Responding to the report from the National Audit Office into how different parts of Government spend the UK’s aid budget, Christian Aid’s Head of Advocacy, Laura Taylor, said:
“This report again confirms the vast majority of UK overseas aid is being spent well and helping change lives and improve communities around the world.
“It shows that the Department for International Development is a world-leader when it comes to the transparency and efficiency of aid spending and has been very focused on ensuring that UK Aid works as hard as possible to improve the lives of the poorest and most vulnerable.
“But the government’s strategy, to increase to 30% by 2020 the amount of UK aid managed by departments other than DFID, is clearly risky. Today’s report reveals that these departments are less experienced and less transparent in using aid money.
“There is a danger that public trust is undermined by a government policy that does not hold all aid spending to the same set of standards.
“Therefore increases to other government departments such as the Foreign Office should be frozen until they can prove they meet the same high standards in terms of quality and transparency as DFID.

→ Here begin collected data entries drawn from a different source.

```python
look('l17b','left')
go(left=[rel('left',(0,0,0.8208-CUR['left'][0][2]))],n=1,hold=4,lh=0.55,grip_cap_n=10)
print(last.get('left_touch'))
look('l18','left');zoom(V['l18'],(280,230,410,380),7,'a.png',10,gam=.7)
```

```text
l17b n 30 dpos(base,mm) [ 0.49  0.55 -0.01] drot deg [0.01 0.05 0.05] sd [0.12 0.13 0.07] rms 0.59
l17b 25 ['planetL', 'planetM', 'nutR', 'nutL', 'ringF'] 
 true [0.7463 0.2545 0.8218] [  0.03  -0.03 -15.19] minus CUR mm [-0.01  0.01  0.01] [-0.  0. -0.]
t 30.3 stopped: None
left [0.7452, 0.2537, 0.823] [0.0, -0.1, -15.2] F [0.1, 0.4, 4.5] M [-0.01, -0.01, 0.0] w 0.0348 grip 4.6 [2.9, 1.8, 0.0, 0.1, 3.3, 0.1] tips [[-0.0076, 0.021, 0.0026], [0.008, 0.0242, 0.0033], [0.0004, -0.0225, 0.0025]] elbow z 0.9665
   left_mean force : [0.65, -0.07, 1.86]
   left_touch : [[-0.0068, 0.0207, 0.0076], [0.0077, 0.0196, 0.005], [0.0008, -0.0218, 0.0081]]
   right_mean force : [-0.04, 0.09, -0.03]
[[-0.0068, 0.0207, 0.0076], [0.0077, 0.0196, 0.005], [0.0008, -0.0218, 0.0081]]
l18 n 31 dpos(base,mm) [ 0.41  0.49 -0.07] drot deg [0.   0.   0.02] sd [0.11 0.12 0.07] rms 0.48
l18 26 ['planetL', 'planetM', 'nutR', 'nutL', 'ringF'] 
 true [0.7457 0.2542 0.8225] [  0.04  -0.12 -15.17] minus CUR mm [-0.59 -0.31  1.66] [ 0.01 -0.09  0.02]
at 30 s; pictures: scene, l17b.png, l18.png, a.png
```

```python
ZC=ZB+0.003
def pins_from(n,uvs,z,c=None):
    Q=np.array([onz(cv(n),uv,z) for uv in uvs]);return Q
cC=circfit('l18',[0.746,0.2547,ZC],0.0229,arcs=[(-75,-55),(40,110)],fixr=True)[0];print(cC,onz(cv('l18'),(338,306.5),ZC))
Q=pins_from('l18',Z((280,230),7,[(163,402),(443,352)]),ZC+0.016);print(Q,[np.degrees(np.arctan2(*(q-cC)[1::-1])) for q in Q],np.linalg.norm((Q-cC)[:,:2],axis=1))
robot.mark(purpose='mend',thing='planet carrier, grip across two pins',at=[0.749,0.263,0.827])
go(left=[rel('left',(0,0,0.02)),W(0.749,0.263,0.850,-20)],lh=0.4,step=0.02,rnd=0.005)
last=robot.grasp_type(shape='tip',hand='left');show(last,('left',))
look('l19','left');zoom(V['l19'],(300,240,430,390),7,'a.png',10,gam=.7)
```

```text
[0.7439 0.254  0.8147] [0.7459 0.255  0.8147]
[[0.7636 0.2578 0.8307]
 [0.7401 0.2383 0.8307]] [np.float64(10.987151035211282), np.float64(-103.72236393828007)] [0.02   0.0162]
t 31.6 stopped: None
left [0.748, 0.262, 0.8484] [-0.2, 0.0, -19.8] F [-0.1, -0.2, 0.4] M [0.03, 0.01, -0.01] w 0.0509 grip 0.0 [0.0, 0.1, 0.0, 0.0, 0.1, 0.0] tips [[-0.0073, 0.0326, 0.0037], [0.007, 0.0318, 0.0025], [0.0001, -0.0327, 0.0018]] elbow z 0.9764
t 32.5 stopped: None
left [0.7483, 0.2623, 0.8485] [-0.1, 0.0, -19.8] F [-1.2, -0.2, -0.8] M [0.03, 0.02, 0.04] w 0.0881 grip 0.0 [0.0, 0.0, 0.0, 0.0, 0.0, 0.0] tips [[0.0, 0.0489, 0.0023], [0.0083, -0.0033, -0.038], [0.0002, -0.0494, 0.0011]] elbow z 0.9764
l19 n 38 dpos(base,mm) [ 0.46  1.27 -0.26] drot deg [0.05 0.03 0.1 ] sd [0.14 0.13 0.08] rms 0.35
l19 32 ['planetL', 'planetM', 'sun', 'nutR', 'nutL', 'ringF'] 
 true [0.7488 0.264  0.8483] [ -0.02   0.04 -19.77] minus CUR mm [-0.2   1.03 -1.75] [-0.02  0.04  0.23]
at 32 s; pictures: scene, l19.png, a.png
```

“This should give them time to focus on the quality of their aid spending before the quantity they are asked to spend increases too significantly, and will help to ensure that aid is spent on what matters most – improving the lives of the poorest people in the world. .
Notes to Editors:
1. Christian Aid works in some of the world's poorest communities in around 40 countries at any one time. We act where there is great need, regardless of religion, helping people to live a full life, free from poverty. We provide urgent, practical and effective assistance in tackling the root causes of poverty as well as its effects.
2. Christian Aid’s core belief is that the world can and must be changed so that poverty is ended: this is what we stand for. Everything we do is about ending poverty and injustice: swiftly, effectively, sustainably. Our strategy document Partnership for Change (http://www.christianaid.org.uk/images/partnership-for-change-summary.pdf) explains how we set about this task.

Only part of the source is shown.